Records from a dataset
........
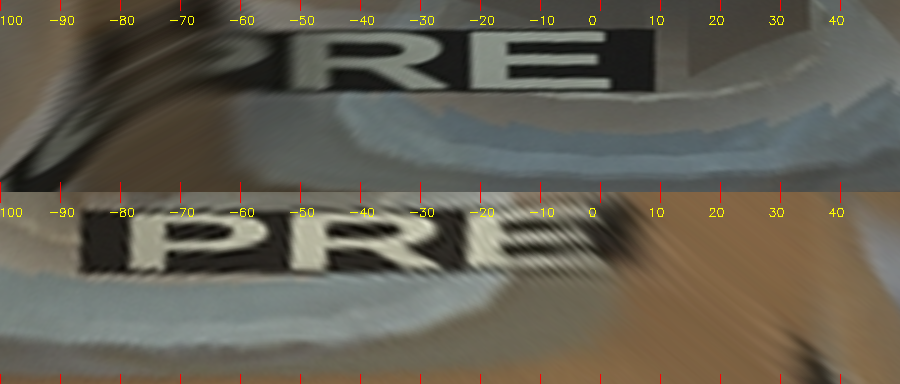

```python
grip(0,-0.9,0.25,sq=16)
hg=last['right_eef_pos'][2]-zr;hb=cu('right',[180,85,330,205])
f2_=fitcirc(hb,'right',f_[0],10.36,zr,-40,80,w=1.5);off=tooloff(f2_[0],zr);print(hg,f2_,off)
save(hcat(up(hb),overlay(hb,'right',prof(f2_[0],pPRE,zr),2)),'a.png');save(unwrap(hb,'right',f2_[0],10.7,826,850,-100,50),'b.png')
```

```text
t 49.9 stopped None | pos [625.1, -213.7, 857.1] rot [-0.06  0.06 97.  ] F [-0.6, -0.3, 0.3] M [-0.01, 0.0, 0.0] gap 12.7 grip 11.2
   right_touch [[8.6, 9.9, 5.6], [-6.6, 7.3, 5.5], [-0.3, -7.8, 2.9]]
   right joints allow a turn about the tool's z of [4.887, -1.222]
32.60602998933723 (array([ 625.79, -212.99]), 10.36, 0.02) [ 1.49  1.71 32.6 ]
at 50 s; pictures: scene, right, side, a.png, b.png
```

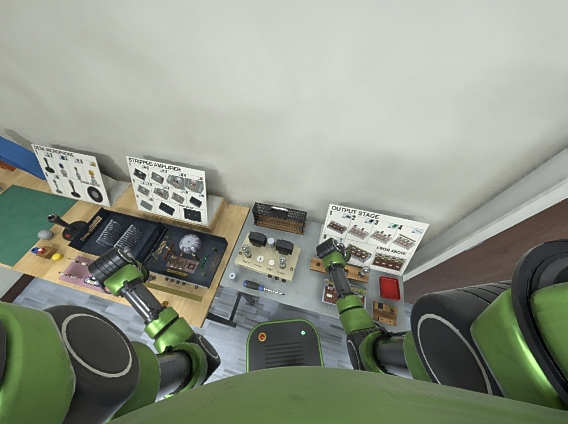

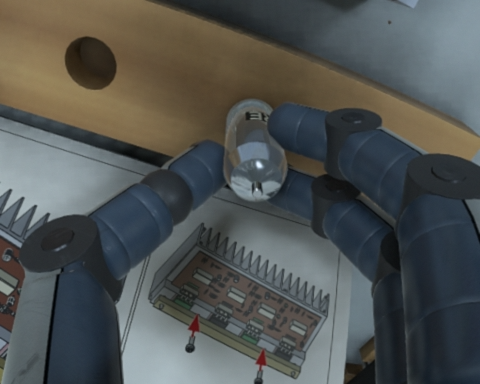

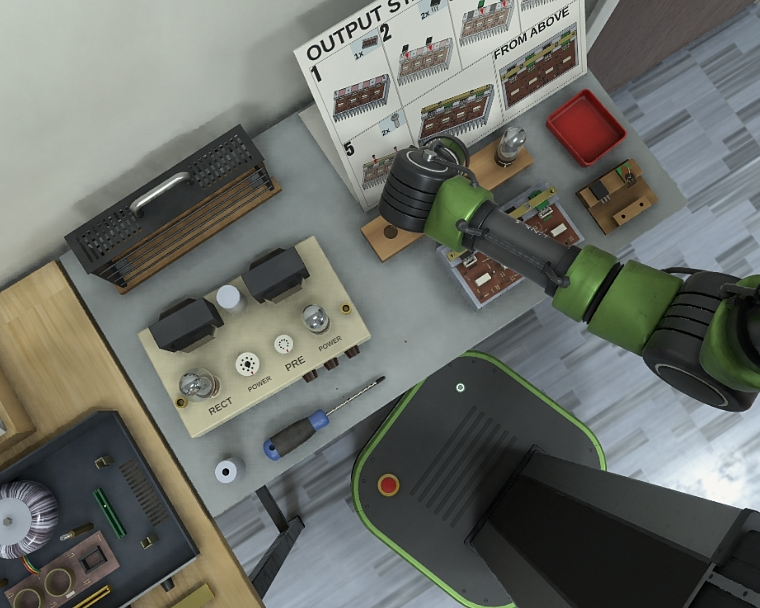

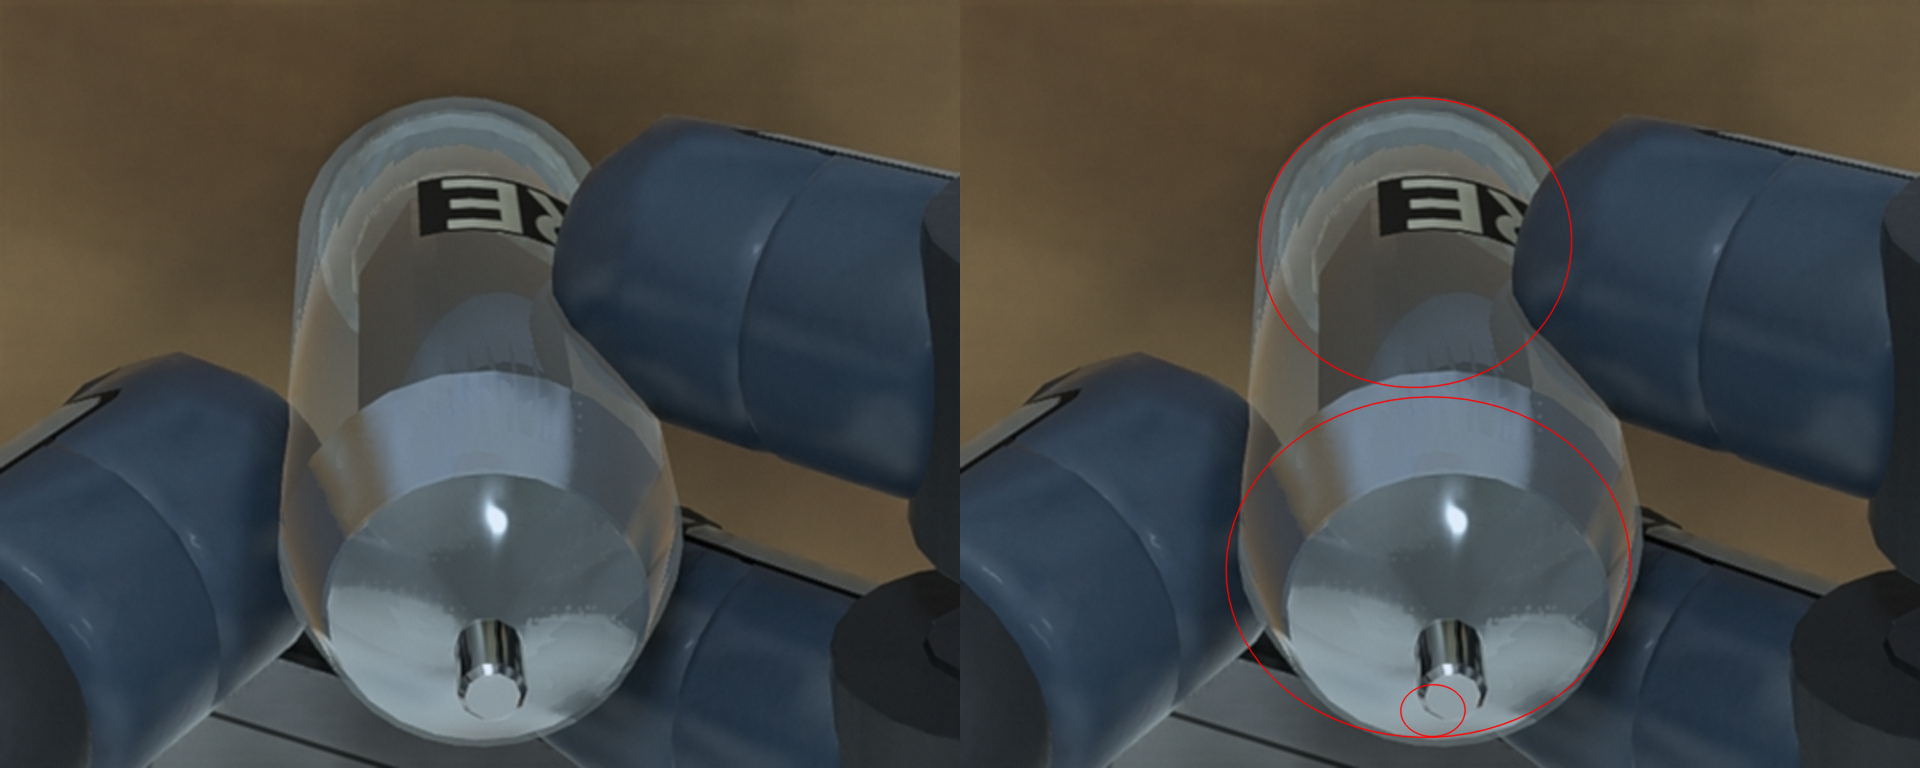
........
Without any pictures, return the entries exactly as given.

```python
grip(0,-0.9,0.25,sq=16)
hg=last['right_eef_pos'][2]-zr;hb=cu('right',[180,85,330,205])
f2_=fitcirc(hb,'right',f_[0],10.36,zr,-40,80,w=1.5);off=tooloff(f2_[0],zr);print(hg,f2_,off)
save(hcat(up(hb),overlay(hb,'right',prof(f2_[0],pPRE,zr),2)),'a.png');save(unwrap(hb,'right',f2_[0],10.7,826,850,-100,50),'b.png')
```

```text
t 49.9 stopped None | pos [625.1, -213.7, 857.1] rot [-0.06  0.06 97.  ] F [-0.6, -0.3, 0.3] M [-0.01, 0.0, 0.0] gap 12.7 grip 11.2
   right_touch [[8.6, 9.9, 5.6], [-6.6, 7.3, 5.5], [-0.3, -7.8, 2.9]]
   right joints allow a turn about the tool's z of [4.887, -1.222]
32.60602998933723 (array([ 625.79, -212.99]), 10.36, 0.02) [ 1.49  1.71 32.6 ]
at 50 s; pictures: scene, right, side, a.png, b.png
```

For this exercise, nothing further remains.